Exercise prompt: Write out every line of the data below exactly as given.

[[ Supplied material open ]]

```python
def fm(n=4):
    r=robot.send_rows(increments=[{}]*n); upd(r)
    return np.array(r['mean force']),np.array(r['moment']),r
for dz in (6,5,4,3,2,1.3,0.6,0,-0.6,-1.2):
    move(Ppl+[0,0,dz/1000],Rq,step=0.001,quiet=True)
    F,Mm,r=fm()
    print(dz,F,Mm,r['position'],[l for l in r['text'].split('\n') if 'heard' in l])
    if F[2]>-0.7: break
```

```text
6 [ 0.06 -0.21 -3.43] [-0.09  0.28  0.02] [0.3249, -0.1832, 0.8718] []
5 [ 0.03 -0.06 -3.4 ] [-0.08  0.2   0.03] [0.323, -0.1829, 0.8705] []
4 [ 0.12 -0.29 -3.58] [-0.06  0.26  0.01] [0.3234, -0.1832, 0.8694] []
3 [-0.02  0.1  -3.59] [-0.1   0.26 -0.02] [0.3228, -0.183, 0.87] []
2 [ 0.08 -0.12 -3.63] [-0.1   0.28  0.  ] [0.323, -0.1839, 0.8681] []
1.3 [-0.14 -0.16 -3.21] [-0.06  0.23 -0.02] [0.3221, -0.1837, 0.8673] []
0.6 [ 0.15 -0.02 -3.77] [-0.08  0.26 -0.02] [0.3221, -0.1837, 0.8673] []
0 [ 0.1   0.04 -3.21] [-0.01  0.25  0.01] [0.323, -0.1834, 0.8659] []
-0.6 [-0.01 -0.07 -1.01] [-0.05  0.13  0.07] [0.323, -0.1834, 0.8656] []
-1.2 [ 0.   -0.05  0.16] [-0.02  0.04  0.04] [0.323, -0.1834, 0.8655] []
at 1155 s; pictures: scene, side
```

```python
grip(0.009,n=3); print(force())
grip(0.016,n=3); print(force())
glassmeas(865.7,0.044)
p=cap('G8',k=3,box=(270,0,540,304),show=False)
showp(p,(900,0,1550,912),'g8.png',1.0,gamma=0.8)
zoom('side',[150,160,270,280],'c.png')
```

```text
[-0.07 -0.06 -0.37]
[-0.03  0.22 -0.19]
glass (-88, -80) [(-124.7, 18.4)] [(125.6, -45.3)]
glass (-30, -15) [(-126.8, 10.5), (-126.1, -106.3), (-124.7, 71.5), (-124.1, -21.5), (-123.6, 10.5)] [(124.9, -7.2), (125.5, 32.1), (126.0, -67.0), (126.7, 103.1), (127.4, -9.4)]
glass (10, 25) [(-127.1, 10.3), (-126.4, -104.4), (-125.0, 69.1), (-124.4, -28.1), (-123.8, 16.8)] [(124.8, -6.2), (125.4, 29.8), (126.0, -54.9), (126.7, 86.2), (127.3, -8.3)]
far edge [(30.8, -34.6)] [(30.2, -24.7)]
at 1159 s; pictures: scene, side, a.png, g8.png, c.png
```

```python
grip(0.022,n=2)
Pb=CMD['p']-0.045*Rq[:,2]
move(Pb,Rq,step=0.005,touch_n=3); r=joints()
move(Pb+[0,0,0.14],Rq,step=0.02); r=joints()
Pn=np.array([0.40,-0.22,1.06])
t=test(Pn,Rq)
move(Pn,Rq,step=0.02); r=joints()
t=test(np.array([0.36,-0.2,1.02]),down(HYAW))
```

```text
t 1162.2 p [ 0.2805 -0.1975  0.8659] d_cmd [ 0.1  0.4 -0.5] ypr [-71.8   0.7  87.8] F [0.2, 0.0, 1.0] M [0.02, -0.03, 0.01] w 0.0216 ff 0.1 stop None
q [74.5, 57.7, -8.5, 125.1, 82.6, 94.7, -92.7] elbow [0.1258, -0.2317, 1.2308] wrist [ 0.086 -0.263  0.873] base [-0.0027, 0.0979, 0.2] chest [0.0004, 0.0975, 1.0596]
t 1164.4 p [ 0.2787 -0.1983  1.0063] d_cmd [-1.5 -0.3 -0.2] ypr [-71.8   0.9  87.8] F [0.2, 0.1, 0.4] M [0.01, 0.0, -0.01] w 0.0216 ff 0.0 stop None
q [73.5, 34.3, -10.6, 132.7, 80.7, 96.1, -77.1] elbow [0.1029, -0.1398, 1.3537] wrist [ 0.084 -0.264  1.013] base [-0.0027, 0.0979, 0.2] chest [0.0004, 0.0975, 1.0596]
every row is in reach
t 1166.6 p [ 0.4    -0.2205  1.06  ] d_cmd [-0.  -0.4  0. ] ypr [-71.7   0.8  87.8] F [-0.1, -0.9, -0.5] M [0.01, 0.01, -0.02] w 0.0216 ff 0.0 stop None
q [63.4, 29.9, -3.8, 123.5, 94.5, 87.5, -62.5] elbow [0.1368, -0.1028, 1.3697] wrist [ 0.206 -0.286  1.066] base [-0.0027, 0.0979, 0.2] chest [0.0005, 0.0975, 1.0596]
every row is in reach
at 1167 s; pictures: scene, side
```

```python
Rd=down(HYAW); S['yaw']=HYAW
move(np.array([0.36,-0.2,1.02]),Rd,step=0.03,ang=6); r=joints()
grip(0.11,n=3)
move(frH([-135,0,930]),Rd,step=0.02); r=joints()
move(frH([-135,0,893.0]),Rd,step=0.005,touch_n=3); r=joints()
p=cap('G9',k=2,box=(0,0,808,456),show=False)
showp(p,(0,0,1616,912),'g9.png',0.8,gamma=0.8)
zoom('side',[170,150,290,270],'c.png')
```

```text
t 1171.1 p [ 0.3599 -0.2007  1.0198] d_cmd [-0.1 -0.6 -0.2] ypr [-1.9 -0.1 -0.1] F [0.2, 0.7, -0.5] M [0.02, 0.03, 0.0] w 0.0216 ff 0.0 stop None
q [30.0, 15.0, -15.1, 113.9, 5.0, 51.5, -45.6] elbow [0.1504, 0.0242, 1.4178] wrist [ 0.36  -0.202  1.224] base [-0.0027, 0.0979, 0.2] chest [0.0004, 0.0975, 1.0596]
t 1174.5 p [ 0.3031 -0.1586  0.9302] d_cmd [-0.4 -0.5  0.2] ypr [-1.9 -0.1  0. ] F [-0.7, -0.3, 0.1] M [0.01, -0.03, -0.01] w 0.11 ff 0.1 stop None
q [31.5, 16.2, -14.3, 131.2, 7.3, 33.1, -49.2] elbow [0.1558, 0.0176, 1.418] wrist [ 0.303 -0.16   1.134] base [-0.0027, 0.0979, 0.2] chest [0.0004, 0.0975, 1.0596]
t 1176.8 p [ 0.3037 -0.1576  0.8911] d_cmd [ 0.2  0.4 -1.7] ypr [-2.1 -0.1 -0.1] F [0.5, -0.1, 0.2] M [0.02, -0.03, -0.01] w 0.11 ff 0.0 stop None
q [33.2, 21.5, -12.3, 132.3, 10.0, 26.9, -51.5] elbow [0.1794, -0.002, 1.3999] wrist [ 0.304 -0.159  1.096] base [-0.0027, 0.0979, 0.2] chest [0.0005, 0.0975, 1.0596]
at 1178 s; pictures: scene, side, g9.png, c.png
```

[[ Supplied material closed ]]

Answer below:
```python
def fm(n=4):
    r=robot.send_rows(increments=[{}]*n); upd(r)
    return np.array(r['mean force']),np.array(r['moment']),r
for dz in (6,5,4,3,2,1.3,0.6,0,-0.6,-1.2):
    move(Ppl+[0,0,dz/1000],Rq,step=0.001,quiet=True)
    F,Mm,r=fm()
    print(dz,F,Mm,r['position'],[l for l in r['text'].split('\n') if 'heard' in l])
    if F[2]>-0.7: break
```

```text
6 [ 0.06 -0.21 -3.43] [-0.09  0.28  0.02] [0.3249, -0.1832, 0.8718] []
5 [ 0.03 -0.06 -3.4 ] [-0.08  0.2   0.03] [0.323, -0.1829, 0.8705] []
4 [ 0.12 -0.29 -3.58] [-0.06  0.26  0.01] [0.3234, -0.1832, 0.8694] []
3 [-0.02  0.1  -3.59] [-0.1   0.26 -0.02] [0.3228, -0.183, 0.87] []
2 [ 0.08 -0.12 -3.63] [-0.1   0.28  0.  ] [0.323, -0.1839, 0.8681] []
1.3 [-0.14 -0.16 -3.21] [-0.06  0.23 -0.02] [0.3221, -0.1837, 0.8673] []
0.6 [ 0.15 -0.02 -3.77] [-0.08  0.26 -0.02] [0.3221, -0.1837, 0.8673] []
0 [ 0.1   0.04 -3.21] [-0.01  0.25  0.01] [0.323, -0.1834, 0.8659] []
-0.6 [-0.01 -0.07 -1.01] [-0.05  0.13  0.07] [0.323, -0.1834, 0.8656] []
-1.2 [ 0.   -0.05  0.16] [-0.02  0.04  0.04] [0.323, -0.1834, 0.8655] []
at 1155 s; pictures: scene, side
```

```python
grip(0.009,n=3); print(force())
grip(0.016,n=3); print(force())
glassmeas(865.7,0.044)
p=cap('G8',k=3,box=(270,0,540,304),show=False)
showp(p,(900,0,1550,912),'g8.png',1.0,gamma=0.8)
zoom('side',[150,160,270,280],'c.png')
```

```text
[-0.07 -0.06 -0.37]
[-0.03  0.22 -0.19]
glass (-88, -80) [(-124.7, 18.4)] [(125.6, -45.3)]
glass (-30, -15) [(-126.8, 10.5), (-126.1, -106.3), (-124.7, 71.5), (-124.1, -21.5), (-123.6, 10.5)] [(124.9, -7.2), (125.5, 32.1), (126.0, -67.0), (126.7, 103.1), (127.4, -9.4)]
glass (10, 25) [(-127.1, 10.3), (-126.4, -104.4), (-125.0, 69.1), (-124.4, -28.1), (-123.8, 16.8)] [(124.8, -6.2), (125.4, 29.8), (126.0, -54.9), (126.7, 86.2), (127.3, -8.3)]
far edge [(30.8, -34.6)] [(30.2, -24.7)]
at 1159 s; pictures: scene, side, a.png, g8.png, c.png
```

```python
grip(0.022,n=2)
Pb=CMD['p']-0.045*Rq[:,2]
move(Pb,Rq,step=0.005,touch_n=3); r=joints()
move(Pb+[0,0,0.14],Rq,step=0.02); r=joints()
Pn=np.array([0.40,-0.22,1.06])
t=test(Pn,Rq)
move(Pn,Rq,step=0.02); r=joints()
t=test(np.array([0.36,-0.2,1.02]),down(HYAW))
```

```text
t 1162.2 p [ 0.2805 -0.1975  0.8659] d_cmd [ 0.1  0.4 -0.5] ypr [-71.8   0.7  87.8] F [0.2, 0.0, 1.0] M [0.02, -0.03, 0.01] w 0.0216 ff 0.1 stop None
q [74.5, 57.7, -8.5, 125.1, 82.6, 94.7, -92.7] elbow [0.1258, -0.2317, 1.2308] wrist [ 0.086 -0.263  0.873] base [-0.0027, 0.0979, 0.2] chest [0.0004, 0.0975, 1.0596]
t 1164.4 p [ 0.2787 -0.1983  1.0063] d_cmd [-1.5 -0.3 -0.2] ypr [-71.8   0.9  87.8] F [0.2, 0.1, 0.4] M [0.01, 0.0, -0.01] w 0.0216 ff 0.0 stop None
q [73.5, 34.3, -10.6, 132.7, 80.7, 96.1, -77.1] elbow [0.1029, -0.1398, 1.3537] wrist [ 0.084 -0.264  1.013] base [-0.0027, 0.0979, 0.2] chest [0.0004, 0.0975, 1.0596]
every row is in reach
t 1166.6 p [ 0.4    -0.2205  1.06  ] d_cmd [-0.  -0.4  0. ] ypr [-71.7   0.8  87.8] F [-0.1, -0.9, -0.5] M [0.01, 0.01, -0.02] w 0.0216 ff 0.0 stop None
q [63.4, 29.9, -3.8, 123.5, 94.5, 87.5, -62.5] elbow [0.1368, -0.1028, 1.3697] wrist [ 0.206 -0.286  1.066] base [-0.0027, 0.0979, 0.2] chest [0.0005, 0.0975, 1.0596]
every row is in reach
at 1167 s; pictures: scene, side
```

```python
Rd=down(HYAW); S['yaw']=HYAW
move(np.array([0.36,-0.2,1.02]),Rd,step=0.03,ang=6); r=joints()
grip(0.11,n=3)
move(frH([-135,0,930]),Rd,step=0.02); r=joints()
move(frH([-135,0,893.0]),Rd,step=0.005,touch_n=3); r=joints()
p=cap('G9',k=2,box=(0,0,808,456),show=False)
showp(p,(0,0,1616,912),'g9.png',0.8,gamma=0.8)
zoom('side',[170,150,290,270],'c.png')
```

```text
t 1171.1 p [ 0.3599 -0.2007  1.0198] d_cmd [-0.1 -0.6 -0.2] ypr [-1.9 -0.1 -0.1] F [0.2, 0.7, -0.5] M [0.02, 0.03, 0.0] w 0.0216 ff 0.0 stop None
q [30.0, 15.0, -15.1, 113.9, 5.0, 51.5, -45.6] elbow [0.1504, 0.0242, 1.4178] wrist [ 0.36  -0.202  1.224] base [-0.0027, 0.0979, 0.2] chest [0.0004, 0.0975, 1.0596]
t 1174.5 p [ 0.3031 -0.1586  0.9302] d_cmd [-0.4 -0.5  0.2] ypr [-1.9 -0.1  0. ] F [-0.7, -0.3, 0.1] M [0.01, -0.03, -0.01] w 0.11 ff 0.1 stop None
q [31.5, 16.2, -14.3, 131.2, 7.3, 33.1, -49.2] elbow [0.1558, 0.0176, 1.418] wrist [ 0.303 -0.16   1.134] base [-0.0027, 0.0979, 0.2] chest [0.0004, 0.0975, 1.0596]
t 1176.8 p [ 0.3037 -0.1576  0.8911] d_cmd [ 0.2  0.4 -1.7] ypr [-2.1 -0.1 -0.1] F [0.5, -0.1, 0.2] M [0.02, -0.03, -0.01] w 0.11 ff 0.0 stop None
q [33.2, 21.5, -12.3, 132.3, 10.0, 26.9, -51.5] elbow [0.1794, -0.002, 1.3999] wrist [ 0.304 -0.159  1.096] base [-0.0027, 0.0979, 0.2] chest [0.0005, 0.0975, 1.0596]
at 1178 s; pictures: scene, side, g9.png, c.png
```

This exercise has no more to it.